The world is full of complain-worthy things, and we all have something to complain about at some point. However, no one wants a friendship based around negativity. We want to feel refreshed and happy when we spend time with friends. Listening to people complain or moan exclusively can be draining, and is much more likely to damage relationships than strengthen them. According to Gottman, healthy relationships need to have a 20:1 ratio of positive to negative experiences.7 In a friendship, it is ok (and inevitable) to whine/complain/experience disappointment, as long as those interactions are balanced by 20 positive interactions.

Being critical is counterproductive without curiosity, compassion, and action. If you complain about something and have the power to change things, then you can move into strategy and create instead of complaining. Turn judgment into curiosity when complaining arises.
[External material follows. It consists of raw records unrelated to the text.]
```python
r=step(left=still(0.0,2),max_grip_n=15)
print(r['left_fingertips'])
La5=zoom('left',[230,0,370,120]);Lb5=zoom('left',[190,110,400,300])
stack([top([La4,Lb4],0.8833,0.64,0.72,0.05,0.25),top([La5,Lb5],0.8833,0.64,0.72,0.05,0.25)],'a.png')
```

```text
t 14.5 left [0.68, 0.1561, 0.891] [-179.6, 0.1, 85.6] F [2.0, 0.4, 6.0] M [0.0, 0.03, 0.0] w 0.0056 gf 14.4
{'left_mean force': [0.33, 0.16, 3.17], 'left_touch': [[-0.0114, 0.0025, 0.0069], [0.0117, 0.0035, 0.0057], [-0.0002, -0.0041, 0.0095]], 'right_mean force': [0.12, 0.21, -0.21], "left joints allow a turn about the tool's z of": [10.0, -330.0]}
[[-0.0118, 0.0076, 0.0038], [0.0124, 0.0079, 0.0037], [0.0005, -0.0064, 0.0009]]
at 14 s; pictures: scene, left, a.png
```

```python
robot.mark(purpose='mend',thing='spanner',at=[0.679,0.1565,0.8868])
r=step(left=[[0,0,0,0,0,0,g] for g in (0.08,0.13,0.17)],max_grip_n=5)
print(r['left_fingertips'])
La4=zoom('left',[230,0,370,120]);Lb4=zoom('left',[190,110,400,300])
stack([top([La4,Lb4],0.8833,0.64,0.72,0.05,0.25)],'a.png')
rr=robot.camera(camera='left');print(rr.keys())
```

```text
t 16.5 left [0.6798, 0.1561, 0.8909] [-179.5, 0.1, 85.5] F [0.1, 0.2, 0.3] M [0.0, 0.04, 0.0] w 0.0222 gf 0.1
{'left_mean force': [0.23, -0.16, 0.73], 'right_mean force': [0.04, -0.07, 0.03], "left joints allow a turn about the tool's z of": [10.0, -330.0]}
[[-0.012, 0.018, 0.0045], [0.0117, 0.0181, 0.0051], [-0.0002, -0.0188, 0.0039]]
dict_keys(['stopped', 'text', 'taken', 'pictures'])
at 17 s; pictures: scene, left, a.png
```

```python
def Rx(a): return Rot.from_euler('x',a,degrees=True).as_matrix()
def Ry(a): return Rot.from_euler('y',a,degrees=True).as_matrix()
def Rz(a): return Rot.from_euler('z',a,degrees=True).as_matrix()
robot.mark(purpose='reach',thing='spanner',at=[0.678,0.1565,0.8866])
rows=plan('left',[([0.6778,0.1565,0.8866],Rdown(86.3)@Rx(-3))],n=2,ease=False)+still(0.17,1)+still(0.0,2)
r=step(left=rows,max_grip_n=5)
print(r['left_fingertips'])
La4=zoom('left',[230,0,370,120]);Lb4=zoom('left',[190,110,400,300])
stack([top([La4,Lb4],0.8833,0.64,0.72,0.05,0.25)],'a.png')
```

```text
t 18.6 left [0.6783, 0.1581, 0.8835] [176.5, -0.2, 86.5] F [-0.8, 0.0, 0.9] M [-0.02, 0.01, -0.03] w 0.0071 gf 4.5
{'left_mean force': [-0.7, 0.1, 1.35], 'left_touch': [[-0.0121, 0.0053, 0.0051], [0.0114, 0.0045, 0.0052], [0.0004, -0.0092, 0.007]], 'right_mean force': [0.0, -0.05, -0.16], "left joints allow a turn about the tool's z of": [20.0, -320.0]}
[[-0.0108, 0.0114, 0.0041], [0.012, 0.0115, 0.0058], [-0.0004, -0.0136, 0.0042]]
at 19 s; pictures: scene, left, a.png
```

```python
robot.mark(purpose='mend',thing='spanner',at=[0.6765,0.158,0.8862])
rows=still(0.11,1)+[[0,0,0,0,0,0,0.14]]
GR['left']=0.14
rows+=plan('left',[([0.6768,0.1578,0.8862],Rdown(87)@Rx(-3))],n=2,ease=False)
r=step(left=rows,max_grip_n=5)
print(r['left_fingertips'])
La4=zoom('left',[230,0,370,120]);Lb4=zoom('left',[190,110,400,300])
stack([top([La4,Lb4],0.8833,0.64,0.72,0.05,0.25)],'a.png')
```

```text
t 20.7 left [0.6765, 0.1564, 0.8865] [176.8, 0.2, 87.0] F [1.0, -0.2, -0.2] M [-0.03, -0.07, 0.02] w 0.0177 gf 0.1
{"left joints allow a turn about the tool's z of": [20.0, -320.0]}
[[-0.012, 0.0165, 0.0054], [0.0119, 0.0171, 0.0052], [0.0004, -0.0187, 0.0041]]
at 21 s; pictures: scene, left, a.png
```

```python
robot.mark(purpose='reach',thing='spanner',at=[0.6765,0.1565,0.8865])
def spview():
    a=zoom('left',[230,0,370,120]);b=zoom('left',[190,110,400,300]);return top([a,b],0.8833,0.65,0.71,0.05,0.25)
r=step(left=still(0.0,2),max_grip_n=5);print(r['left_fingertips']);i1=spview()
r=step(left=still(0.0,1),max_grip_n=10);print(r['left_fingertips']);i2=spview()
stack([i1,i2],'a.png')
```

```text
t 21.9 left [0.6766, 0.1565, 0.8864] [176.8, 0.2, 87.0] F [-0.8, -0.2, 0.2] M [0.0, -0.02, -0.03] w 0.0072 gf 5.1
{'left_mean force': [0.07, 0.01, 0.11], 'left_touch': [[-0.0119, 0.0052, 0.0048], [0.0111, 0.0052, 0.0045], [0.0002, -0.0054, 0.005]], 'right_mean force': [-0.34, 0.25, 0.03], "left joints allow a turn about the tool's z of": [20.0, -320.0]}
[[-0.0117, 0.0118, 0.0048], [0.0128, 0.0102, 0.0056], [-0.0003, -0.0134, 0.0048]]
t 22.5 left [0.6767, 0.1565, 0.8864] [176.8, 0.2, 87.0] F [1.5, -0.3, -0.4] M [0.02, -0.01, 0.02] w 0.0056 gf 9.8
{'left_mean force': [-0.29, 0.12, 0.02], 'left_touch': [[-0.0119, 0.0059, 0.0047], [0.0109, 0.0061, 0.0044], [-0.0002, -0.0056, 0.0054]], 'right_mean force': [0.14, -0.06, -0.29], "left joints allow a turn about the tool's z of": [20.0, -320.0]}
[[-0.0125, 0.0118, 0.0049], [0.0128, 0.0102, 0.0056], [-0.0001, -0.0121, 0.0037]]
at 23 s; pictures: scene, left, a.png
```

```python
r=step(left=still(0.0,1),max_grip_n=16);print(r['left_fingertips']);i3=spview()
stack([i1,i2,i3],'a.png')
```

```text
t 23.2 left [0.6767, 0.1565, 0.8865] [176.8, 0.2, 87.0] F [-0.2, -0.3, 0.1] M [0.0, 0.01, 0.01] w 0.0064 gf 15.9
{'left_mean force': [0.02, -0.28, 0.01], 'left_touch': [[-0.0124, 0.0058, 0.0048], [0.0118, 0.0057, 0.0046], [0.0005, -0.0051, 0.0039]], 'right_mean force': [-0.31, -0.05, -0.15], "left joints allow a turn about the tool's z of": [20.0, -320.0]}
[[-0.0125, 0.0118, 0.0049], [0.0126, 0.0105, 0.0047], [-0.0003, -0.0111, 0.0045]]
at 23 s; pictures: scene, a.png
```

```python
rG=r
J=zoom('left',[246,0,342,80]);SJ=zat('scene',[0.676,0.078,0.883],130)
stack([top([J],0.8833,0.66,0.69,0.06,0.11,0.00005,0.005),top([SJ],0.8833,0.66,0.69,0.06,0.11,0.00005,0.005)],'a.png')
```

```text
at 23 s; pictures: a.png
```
Ask questions to understand the feelings behind the complaint, and use the power of empathy to acknowledge why it is important.

If it seems like you have one friend where all you do together is sit and complain, mix it up! Try something new like taking a cooking class together or going for a walk or going to the gym. Creating more positive interactions will open the door for deeper conversations down the road.

Things to do instead of complaining:

  • Take Action — Instead of complaining about cars speeding in your neighborhood, take action and commission a stop sign to be put in. Turn your complaints into good.
  • Practice Gratitude — When all we think about is the bad, it is easy to lose focus on all the great things in life. Express to a friend what you are grateful for or start a gratitude journal.
  • Praise Successes — When you see that friend you love to complain to, shift your mindset and talk about things that are going well instead. You’ll both feel better.
  • 100% Responsibility Hard rock vs. soft ass.
  • Find Play or do Something Fun — Spontaneity can refresh a situation, too hot outside? Try a spontaneous trip to the beach!
  • Self-Care — Sometimes when we complain, it is an indicator that our needs are not being met. It’s ok to ask a friend to reschedule so you can take some time for self-care. Meditation also allows us to take some time, decompress, and relax.
  • See a Therapist —Everyone needs to vent, and if you are continually venting to friends, try seeking professional help. You’ll be able to have more positive interactions with friends and may get better, professional advice to help you.

“Instead of complaining that the rose bush is full of thorns, be happy the thorn bush has roses.”

~Proverb

Check out our sections on these topics to learn more in detail:

Build Consistency

Spending time together, consistent communication, and having a long-lasting relationship means we develop patterns and rituals and have a certain predictability. Patterns allow trust to develop. Building up trust and reliability also builds up feelings of safety in the relationship.

Invest Your Time.

The most valuable thing you have to offer in the world is your time, and time is one of the most important building blocks of any relationship. Building consistency requires us to invest more time into relationships.

Busyness is consistently listed as a top reason when people are asked why friendships are hard to maintain. People often choose not to prioritize friendships over family, jobs, and dating.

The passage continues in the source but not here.